アメリカ有数の不動産投資都市であるボストンが、大きな転換点を迎えています。

2026年11月、マサチューセッツ州では「家賃規制(Rent Control)」導入の是非を問う住民投票が予定されています。

まだ法案は成立していませんが、不動産投資家の間ではすでに警戒感が広がっており、一部では投資資金を他州へ振り向ける動きも出始めています。

🔍家賃規制法案の内容とは?

今回提案されている制度では、

👉 家賃上昇率を

「5%または消費者物価指数(CPI)のいずれか低い方」

に制限する内容となっています。

ただし、

✔ オーナー居住物件
✔ 4戸以下の小規模物件
✔ 築10年未満の建物

については対象外です。

住宅費高騰に苦しむ入居者を守ることが目的で、ボストン市の Michelle Wu 市長や複数の住宅支援団体が支持しています。

💰不動産価値45兆円消失の試算

今回の議論で最も衝撃的なのは、この数字です。

Tufts University Center for State Policy Analysis が2026年3月に公表したレポートによると、

👉 家賃規制法案が成立した場合、マサチューセッツ州全体の不動産価値が約3,000億ドル(約45兆円)減少する可能性がある

と試算されています。

不動産価値が下落すると、

✔ オーナーの資産価値減少
✔ 地方自治体の固定資産税収減少
✔ 開発投資の縮小

など、経済全体への影響も懸念されています。

📉投資家はすでにボストン離れ?

ボストンで開催された不動産投資カンファレンスでは、多くの機関投資家が家賃規制への懸念を表明しました。

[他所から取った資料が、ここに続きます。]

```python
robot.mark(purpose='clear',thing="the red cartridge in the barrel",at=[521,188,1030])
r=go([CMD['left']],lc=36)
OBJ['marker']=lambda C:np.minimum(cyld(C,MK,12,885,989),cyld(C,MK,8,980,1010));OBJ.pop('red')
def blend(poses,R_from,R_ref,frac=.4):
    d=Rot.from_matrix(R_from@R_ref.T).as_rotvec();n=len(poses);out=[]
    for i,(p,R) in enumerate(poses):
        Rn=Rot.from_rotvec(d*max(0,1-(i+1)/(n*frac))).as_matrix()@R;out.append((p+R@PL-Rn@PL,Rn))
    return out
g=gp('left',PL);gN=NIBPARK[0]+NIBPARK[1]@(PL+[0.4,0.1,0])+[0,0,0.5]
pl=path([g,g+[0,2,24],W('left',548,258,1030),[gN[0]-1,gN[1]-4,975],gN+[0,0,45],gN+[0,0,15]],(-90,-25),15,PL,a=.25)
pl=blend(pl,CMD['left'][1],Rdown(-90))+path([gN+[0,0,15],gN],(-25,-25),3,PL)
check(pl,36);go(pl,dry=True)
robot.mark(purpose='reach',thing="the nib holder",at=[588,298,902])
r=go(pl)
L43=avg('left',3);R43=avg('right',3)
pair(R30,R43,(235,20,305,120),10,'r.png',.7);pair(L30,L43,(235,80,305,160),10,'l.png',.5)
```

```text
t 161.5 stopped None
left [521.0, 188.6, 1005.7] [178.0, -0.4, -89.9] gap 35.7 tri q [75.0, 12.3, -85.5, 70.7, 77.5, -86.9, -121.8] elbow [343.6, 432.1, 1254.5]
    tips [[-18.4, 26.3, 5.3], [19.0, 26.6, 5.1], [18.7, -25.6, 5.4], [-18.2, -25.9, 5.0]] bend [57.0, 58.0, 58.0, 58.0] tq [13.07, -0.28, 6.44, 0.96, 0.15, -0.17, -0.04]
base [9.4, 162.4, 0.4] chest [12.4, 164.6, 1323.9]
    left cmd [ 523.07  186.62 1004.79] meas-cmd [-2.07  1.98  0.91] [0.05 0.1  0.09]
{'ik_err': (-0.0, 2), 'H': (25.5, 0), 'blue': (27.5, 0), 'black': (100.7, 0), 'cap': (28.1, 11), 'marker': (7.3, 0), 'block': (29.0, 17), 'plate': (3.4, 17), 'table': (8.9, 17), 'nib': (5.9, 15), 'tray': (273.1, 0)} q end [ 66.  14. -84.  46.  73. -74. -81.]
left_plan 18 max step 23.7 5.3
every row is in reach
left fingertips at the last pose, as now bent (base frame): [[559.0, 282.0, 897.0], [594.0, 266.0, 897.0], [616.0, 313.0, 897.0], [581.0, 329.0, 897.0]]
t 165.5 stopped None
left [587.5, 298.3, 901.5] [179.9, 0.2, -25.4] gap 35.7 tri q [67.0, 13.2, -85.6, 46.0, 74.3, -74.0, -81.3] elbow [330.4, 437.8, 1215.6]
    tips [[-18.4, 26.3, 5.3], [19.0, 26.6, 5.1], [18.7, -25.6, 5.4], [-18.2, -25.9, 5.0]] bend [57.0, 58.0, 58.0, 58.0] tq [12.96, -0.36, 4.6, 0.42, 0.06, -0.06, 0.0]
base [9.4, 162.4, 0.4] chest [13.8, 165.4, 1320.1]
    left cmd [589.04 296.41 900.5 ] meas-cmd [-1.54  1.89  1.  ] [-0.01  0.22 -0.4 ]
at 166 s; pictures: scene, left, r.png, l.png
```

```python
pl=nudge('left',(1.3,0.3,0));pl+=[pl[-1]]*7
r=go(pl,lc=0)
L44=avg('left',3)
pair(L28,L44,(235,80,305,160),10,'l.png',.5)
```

Marcus Partnersの投資責任者Ryan McDonough氏は、「私は投資委員会の中でも最も楽観的な人間だが、それでもボストンへの投資を正当化するのが難しくなっている」

と発言。

またPGIM Real Estateの幹部も、「家賃規制の話が出ているだけで、多くの機関投資家が『ボストンは見送ろう』と言っている」

とコメントしています。

つまり、

👉 法律が成立していなくても

👉 不確実性そのものが投資判断に影響している

という状況です。

🏗️住宅供給はさらに減るのか?

反対派が最も懸念しているのは、

👉 新規住宅供給の減少

です。

現在でも、

✔ 高金利
✔ 建築費高騰
✔ 人件費上昇

によって住宅開発は苦戦しています。

実際、ボストンの新築マルチファミリー供給は、

2025年第1四半期の2,765戸から、直近では1,736戸へ減少

しています。

不動産業界は、「家賃規制によって収益性が低下すれば、新しい住宅を建設するインセンティブがさらに失われる」

と主張しています。

🤔本当に大きな影響が出るのか?

一方で、

「影響は限定的ではないか」

という意見もあります。

ニューヨークの投資会社Dansker Capital GroupのCEOは、「現在のボストンの家賃上昇率は前年比0.3%程度であり、実際に規制の影響を強く受ける物件はそれほど多くない」

と指摘しています。

つまり、

👉 家賃が急騰している市場なら影響は大きい

しかし、

👉 現在のボストン市場では限定的かもしれない

という見方です。

📝まとめ

今回のニュースを一言でいうと、

👉 家賃規制法案そのものより、“家賃規制が導入されるかもしれない”という不確実性が投資マネーを遠ざけている

ということです。

ボストンは、

✔ Harvard University
✔ Massachusetts Institute of Technology
✔ 世界有数のバイオテクノロジー産業
✔ 高所得者層の集積

という強力な経済基盤を持つ都市です。

しかし今、

👉 家賃規制リスク
👉 高金利
👉 建築費高騰
👉 人口成長の鈍化

という新たな課題に直面しています。

11月の住民投票の結果は、ボストンだけでなく、全米のマルチファミリー投資市場にも影響を与える可能性がありそうです。